Alternately, you can madmax it like me. I run my brake lights directly off an old ebrake lever switch. (used to use a 1985 Honda scooter brake lever; the switch finally became unreliable after 30+ years of original + my use, and the hinge was floppy).
The way I do them is that I have LED taillights that run all the time at low brightness, and brighten during braking. I also have separate brake lights that run only during braking.
Simple dimming is a big power resistor (or several paralleled / seriesed, to get the necessary resistance and wattage), placed in series with the +12V (really +15V average) to the taillights, with the other end of the tailights to ground.
To keep the brake lights form coming on except during braking, and allow brightening of taillights for braking, there's a diode installed with it's stripe toward the taillights +V from the resistor, and the other end to the brake light +V wires. The other brake light wire goes to ground.

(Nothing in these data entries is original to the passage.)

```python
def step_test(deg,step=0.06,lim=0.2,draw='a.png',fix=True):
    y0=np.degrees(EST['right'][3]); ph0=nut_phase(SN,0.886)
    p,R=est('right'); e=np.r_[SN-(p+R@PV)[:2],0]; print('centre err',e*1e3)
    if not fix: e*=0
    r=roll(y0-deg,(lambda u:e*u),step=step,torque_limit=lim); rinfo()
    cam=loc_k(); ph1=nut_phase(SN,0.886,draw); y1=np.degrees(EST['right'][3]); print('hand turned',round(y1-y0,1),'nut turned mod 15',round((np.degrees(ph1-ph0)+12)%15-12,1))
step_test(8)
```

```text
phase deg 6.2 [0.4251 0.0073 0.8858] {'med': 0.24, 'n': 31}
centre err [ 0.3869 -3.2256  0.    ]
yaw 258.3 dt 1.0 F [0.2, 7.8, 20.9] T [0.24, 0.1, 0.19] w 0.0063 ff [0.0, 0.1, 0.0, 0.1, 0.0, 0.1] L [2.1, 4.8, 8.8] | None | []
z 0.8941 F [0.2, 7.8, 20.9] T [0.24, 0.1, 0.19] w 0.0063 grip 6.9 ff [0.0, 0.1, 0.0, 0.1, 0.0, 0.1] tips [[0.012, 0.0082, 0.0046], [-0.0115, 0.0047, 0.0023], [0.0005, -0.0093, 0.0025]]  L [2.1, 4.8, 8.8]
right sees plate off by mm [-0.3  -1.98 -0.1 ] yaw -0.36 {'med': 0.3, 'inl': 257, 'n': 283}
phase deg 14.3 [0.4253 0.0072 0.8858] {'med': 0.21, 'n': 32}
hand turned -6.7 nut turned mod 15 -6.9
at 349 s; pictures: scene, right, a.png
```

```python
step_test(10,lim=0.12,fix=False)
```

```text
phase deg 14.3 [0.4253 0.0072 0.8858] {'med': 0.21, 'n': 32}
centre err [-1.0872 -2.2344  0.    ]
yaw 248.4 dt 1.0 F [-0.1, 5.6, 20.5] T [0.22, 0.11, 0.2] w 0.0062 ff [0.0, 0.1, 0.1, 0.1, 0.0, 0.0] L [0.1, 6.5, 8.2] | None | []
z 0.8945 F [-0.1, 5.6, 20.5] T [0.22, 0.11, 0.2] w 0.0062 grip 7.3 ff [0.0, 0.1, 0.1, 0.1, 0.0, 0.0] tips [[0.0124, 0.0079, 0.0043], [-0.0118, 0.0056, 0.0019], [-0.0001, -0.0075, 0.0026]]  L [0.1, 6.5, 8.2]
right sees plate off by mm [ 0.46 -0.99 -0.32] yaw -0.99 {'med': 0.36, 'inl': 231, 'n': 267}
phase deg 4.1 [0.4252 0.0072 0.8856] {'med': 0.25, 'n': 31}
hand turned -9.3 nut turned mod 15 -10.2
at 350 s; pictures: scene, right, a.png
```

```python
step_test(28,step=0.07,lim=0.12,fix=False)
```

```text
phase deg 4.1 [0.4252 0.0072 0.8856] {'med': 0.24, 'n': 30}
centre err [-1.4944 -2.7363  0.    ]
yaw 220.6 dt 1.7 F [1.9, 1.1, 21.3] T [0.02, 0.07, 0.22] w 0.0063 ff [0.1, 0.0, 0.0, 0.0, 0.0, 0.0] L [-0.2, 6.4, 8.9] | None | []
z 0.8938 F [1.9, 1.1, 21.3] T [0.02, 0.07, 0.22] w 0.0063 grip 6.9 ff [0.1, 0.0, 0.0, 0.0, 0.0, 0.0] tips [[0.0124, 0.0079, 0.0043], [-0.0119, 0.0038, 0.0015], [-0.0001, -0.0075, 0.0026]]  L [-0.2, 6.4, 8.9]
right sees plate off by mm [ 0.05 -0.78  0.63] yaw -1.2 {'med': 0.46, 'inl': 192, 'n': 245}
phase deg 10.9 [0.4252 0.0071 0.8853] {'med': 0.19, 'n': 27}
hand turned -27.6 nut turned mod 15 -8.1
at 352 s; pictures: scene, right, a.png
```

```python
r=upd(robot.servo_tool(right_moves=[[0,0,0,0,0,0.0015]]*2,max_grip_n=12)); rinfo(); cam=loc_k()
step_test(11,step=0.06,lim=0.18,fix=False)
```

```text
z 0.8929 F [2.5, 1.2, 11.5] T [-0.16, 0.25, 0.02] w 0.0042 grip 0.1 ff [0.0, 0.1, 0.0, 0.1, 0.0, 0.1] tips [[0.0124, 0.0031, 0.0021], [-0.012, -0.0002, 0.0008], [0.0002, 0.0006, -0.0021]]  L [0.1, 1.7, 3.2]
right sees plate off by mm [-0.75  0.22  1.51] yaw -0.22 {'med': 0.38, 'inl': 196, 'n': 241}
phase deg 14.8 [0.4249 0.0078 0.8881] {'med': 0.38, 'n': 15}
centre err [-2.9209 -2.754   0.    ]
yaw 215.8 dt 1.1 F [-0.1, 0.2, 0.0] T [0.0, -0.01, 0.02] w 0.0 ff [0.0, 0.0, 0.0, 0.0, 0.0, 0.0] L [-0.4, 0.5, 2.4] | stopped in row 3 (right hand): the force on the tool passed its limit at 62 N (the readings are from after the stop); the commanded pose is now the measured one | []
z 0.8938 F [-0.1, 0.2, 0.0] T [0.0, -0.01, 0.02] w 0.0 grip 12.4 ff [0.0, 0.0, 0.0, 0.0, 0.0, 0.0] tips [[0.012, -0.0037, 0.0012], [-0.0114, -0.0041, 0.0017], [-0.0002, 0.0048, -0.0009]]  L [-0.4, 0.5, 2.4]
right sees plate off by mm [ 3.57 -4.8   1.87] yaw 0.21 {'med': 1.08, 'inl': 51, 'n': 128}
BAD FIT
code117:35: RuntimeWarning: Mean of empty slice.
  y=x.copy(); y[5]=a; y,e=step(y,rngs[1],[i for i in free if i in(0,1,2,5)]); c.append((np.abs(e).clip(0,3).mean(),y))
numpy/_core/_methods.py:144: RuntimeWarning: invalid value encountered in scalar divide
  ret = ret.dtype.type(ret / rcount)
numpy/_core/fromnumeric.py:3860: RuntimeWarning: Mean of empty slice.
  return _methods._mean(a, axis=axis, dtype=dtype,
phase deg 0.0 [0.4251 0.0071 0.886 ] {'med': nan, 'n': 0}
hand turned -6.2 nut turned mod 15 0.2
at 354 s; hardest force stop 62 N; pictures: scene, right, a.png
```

The brake switch is wired across these, so it allows full +V to both lights when the lever is pulled. I am presently using a separate lever for the lights (vs the controller ebrake signal), so there's two brake levers on the left side, but you could easily add a switch to any brake lever in a number of ways, or use a relay to engage brake lights and ebrake.
Because my camera autoadjusts for brightest stuff in scene, you can't directly compare the brightnesses of the lights, but if you look at the interior light of the cargo hold / dog carrier, or the red downlighting of the ground at the back, you can see how much dimmer it is in the "on" pic vs the "off" because of the camera dimming the whole image to compensate for the brake ligth brightness.